When the Industry Collapsed, We Were Already Ready

When COVID closed the world, the factory in India closed. The factory in the United States closed. Every fashion brand we knew was laying off workers. There were no jobs anywhere. The industry that had told itself it was indispensable discovered, in the space of a few weeks, that it was not.

But the home-based artisan network was already there. The thing we had built on intuition months earlier became the only thing still working.

And while the industry was falling apart, we expanded.

We hired more artisans. We brought on more families. We kept paying full wages through a year when most brands were cutting them, or cutting the people receiving them, which amounts to the same thing. We did not do this because we had a crisis plan. We did it because the model was already built for it. Distributed, home-based, relationship-driven. The exact opposite of fragile.

Thirty Families

By the time the world reopened, we were supporting thirty Balinese families directly through this one small fashion brand. Tailors, natural dyers, hand-weavers, and the people who support all of them.

This is not a sustainability claim we added to the website afterward to sound responsible. It is the actual structure of how this company is built. A structure that was tested by the worst year the fashion industry has ever had, and held.

Robindra has a phrase for what we built. He says true abundance is not just putting a roof over your own head. It is supporting the abundance of thirty families. Their children's school fees. Their ability to stay in their village and practice their craft, rather than migrating to a factory somewhere else.

That is not incidental to what we make. It is woven into everything we make. Literally, in some cases.

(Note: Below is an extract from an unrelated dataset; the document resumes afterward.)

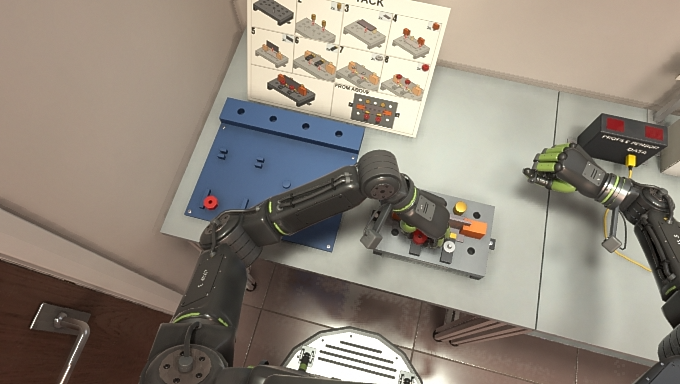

Why We Tell This Story Now

We do not tell this story to perform virtue. We tell it because the fast fashion industry spends considerable resources making its model seem inevitable, and this story is evidence that it is not.

A home-based artisan network, built on trust and fair wages, that expanded through a global pandemic. That is not an anomaly. That is what happens when the human logic of a supply chain is built around the people in it rather than around the efficiency metrics that extract from them.

The garment you receive from us was made by someone who set her own hours that day. Who worked at home, probably with a child nearby, and took the kind of care you take when you are not being timed. That is in the fabric. You can feel it in the weight of the linen.

We did not plan for COVID to prove our model right. But it did. And that is worth saying plainly.